By: Jared Evan
On Monday, Mayor Bill de Blasio announced that 9,000 restaurants are taking part in the city’s Open Restaurants Program that allows them to offer outdoor dining.
The city estimates it has saved some 80,000 jobs with the program, ABC News reported.
However, problems still persist.
The NY Post reported: One of the city’s priciest restaurants is taking up too much sidewalk space and exposing pedestrians to maskless outdoor diners on Central Park South, local residents charge.
The restaurant, Marea, a Michelin-starred Italian seafood restaurant, is raising the ire of local residents:
On the sidewalk, Marea’s 11 tables are set up under scaffolding “effectively cutting the sidewalk in half,” said a longtime Central Park South resident in a July 16 letter to the restaurant’s management, and reported and verified by the NY Post.

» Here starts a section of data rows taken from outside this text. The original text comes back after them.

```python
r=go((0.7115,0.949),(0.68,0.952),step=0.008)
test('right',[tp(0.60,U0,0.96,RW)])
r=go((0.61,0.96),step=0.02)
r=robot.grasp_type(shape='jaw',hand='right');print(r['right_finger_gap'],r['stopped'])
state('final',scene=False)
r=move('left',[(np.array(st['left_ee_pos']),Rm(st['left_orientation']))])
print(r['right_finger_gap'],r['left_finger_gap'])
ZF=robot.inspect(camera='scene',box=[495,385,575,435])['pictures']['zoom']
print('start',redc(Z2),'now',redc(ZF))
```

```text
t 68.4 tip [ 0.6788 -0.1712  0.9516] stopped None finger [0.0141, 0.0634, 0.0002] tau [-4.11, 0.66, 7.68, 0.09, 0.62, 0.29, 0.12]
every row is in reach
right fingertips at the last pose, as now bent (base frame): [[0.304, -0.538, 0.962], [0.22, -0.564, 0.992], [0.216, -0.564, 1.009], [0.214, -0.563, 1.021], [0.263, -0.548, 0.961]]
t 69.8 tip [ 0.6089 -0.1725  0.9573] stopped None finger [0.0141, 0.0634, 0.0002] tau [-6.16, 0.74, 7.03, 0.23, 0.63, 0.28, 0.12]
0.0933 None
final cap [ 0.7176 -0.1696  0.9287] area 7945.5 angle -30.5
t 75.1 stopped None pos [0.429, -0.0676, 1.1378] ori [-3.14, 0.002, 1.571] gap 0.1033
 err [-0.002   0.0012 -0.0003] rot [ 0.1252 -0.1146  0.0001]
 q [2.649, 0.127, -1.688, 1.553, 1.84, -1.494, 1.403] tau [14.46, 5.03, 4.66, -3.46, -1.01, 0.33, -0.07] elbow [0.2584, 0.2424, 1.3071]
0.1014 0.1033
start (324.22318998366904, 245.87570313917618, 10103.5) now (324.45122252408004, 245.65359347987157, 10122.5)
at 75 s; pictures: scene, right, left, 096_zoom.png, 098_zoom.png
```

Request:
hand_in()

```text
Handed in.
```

“It turns the thoroughfare into a cramped passage that has forced pedestrians to dodge waitstaff, move out from under the scaffolding onto a narrow strip by the curb or fully on to the street (into a bus stop),” the letter writer griped. “There is barely room for two pedestrians walking in opposite directions to pass each other and all this while far fewer than 6 feet separate anyone, let alone unmasked restaurant patrons.”
“I understand the need for restaurants to open and I totally support that, but this is just totally unacceptable,” said one pedestrian who did not want to be named , told the NY Post “It’s really outrageous that a lot of the elderly residents who live around here now have to cross the street in order to be 6 feet away from diners who are not wearing masks. If you are trying to walk by the restaurant, you are just inches from them.”
Mayor de Blasio announced on Monday that the program would return on June 1, 2021 to further help restaurants in New York City, and perhaps sooner should conditions allow. The Open Restaurant Program allows restaurants to promote open space, enhance social distancing during the pandemic, and earn money and keep people employed, ABC News reported.
ABC explained how the program works for businesses:
The city offers two options for temporary expanded outdoor dining:
– Open Restaurants – Individual food establishments may apply and self-certify to use the sidewalk or curb lane adjacent to their business.
– Open Streets: Restaurants – Community based organizations, BIDs or groups of three (3) or more restaurants on a single block may join together to apply online for weekend-only outdoor dining on streets closed to traffic. More information and locations can be found on the Open Streets: Restaurants program page.
TJV recently reported on other issues related to the outdoor dining program: The NY Post recently interviewed Fahiyan Ahmed, who operates the family owned LIC Grill in Long Island City.
Ahmed told the Post: “On the first day, I set up two tables outside for a test run. We got two customers that sat down, but then they came in said, ‘We’ve got to take the food to go,’ said Ahmed, 29.
“There was crack smoke blowing in their face, marijuana smoke, K2 smoke. There were people coming up to them asking for money. There were drug dealers yelling at their runners. There were gang signs being thrown left and right.”
Even worse, Ahmed said, “Two homeless guys sat down at one of our tables”
“I told them the seating was just for customers, but they didn’t want to move,” he said.